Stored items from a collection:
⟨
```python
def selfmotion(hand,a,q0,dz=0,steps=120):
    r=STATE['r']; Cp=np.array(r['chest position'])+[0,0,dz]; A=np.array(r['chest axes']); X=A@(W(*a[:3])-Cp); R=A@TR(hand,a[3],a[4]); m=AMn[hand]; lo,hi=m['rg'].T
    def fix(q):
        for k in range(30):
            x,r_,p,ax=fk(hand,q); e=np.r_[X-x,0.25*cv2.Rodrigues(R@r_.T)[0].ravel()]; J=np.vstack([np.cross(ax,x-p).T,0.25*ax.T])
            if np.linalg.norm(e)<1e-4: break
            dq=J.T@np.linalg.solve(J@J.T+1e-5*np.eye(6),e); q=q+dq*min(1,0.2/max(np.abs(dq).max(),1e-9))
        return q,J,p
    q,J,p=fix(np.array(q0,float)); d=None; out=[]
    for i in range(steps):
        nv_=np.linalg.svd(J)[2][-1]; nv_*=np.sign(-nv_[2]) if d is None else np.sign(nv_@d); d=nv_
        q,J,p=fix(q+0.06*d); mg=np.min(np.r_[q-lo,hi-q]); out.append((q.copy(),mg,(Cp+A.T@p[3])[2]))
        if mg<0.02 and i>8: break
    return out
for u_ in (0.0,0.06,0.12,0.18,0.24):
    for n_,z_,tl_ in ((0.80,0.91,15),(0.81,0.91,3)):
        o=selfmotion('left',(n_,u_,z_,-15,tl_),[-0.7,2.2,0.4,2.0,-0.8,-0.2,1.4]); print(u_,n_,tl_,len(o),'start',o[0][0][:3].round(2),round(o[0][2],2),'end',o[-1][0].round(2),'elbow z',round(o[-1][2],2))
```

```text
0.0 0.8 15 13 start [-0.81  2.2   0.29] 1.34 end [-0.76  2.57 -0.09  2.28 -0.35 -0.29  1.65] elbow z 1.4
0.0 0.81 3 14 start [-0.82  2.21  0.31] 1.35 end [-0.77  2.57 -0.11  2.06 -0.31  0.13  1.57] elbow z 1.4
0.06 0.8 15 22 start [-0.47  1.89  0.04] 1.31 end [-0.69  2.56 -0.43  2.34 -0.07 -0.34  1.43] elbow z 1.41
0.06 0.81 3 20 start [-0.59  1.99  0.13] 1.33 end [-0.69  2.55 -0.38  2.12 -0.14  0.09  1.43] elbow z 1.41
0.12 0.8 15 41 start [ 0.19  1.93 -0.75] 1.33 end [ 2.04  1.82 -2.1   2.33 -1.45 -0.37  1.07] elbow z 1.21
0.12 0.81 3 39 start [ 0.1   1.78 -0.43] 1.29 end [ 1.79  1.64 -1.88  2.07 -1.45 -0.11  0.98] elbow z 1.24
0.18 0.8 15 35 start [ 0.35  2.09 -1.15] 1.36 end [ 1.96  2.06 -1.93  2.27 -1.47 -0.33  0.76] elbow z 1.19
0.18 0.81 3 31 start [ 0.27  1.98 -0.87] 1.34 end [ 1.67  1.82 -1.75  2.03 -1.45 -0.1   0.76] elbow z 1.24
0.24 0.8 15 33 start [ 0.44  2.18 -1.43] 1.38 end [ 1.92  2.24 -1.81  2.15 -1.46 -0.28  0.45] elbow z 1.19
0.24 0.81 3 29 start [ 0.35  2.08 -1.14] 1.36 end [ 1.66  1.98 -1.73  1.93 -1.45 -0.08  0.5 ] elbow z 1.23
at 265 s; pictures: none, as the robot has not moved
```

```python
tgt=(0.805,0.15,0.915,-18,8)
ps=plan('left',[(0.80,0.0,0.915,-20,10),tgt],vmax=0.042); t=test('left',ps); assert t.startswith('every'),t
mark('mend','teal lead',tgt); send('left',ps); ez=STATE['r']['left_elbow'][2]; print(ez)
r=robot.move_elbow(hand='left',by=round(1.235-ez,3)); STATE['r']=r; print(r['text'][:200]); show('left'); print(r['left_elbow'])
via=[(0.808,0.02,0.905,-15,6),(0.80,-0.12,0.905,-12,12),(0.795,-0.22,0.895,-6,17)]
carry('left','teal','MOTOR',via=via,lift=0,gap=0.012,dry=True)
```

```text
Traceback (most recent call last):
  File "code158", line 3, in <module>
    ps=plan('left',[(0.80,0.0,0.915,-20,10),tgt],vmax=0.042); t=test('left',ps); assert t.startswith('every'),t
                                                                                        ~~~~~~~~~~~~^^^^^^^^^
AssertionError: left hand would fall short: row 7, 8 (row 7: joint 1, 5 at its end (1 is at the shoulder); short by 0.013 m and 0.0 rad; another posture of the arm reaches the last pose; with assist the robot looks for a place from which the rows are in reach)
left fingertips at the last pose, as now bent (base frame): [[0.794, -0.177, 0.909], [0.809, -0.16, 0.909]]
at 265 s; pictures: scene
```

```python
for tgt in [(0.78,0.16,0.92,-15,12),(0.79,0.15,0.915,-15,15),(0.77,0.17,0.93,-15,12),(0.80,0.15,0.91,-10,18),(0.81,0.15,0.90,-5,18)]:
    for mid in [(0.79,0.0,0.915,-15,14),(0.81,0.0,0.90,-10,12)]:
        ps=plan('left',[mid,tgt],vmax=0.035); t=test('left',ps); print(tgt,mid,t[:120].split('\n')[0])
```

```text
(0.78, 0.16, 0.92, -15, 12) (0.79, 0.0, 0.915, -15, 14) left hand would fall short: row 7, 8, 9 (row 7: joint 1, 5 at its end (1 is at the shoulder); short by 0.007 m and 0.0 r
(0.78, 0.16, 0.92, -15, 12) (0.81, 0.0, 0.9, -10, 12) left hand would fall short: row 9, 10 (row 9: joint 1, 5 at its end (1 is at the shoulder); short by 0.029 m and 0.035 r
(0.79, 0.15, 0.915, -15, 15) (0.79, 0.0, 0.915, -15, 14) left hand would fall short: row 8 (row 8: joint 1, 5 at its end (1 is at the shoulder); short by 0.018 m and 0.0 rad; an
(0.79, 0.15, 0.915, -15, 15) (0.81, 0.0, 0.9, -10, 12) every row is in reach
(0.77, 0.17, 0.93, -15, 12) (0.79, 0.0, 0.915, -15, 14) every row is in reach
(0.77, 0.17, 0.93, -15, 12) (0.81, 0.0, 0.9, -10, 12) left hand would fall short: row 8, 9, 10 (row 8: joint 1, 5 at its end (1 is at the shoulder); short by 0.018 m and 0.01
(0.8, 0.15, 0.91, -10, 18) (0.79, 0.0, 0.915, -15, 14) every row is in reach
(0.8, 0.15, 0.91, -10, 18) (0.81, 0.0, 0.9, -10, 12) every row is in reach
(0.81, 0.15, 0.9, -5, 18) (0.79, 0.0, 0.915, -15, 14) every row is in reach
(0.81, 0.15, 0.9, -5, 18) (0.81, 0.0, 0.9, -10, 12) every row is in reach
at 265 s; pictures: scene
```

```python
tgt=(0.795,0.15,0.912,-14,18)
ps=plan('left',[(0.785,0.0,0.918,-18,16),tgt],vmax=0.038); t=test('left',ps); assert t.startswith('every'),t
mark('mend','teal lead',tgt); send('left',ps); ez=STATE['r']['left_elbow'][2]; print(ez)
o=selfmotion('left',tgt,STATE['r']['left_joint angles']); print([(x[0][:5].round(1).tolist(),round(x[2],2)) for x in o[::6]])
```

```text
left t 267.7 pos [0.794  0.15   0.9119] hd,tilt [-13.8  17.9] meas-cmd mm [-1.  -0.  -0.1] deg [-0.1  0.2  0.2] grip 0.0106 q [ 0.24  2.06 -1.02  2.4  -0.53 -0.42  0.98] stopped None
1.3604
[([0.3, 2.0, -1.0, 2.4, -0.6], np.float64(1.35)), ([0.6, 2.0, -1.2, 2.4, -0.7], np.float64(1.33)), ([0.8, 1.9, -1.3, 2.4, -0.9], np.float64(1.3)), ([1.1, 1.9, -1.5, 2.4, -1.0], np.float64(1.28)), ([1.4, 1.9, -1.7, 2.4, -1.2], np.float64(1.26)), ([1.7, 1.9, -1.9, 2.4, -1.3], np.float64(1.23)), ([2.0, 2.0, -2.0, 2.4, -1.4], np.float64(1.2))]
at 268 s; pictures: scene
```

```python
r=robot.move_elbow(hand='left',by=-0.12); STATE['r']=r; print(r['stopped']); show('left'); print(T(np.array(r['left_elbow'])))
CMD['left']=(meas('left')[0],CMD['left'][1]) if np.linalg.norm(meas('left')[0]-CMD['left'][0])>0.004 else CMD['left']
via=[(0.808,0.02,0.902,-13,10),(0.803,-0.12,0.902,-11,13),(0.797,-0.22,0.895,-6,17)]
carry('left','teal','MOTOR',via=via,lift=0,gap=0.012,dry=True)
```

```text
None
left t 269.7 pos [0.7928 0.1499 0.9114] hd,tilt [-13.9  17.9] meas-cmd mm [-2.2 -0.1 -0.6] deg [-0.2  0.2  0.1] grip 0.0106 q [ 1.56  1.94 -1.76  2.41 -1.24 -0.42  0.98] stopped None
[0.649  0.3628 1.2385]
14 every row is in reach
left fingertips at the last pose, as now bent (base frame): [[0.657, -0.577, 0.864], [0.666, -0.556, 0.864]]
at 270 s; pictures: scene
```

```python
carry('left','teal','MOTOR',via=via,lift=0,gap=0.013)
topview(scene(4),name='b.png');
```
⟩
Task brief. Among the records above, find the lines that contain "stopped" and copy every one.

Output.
left t 267.7 pos [0.794  0.15   0.9119] hd,tilt [-13.8  17.9] meas-cmd mm [-1.  -0.  -0.1] deg [-0.1  0.2  0.2] grip 0.0106 q [ 0.24  2.06 -1.02  2.4  -0.53 -0.42  0.98] stopped None
r=robot.move_elbow(hand='left',by=-0.12); STATE['r']=r; print(r['stopped']); show('left'); print(T(np.array(r['left_elbow'])))
left t 269.7 pos [0.7928 0.1499 0.9114] hd,tilt [-13.9  17.9] meas-cmd mm [-2.2 -0.1 -0.6] deg [-0.2  0.2  0.1] grip 0.0106 q [ 1.56  1.94 -1.76  2.41 -1.24 -0.42  0.98] stopped None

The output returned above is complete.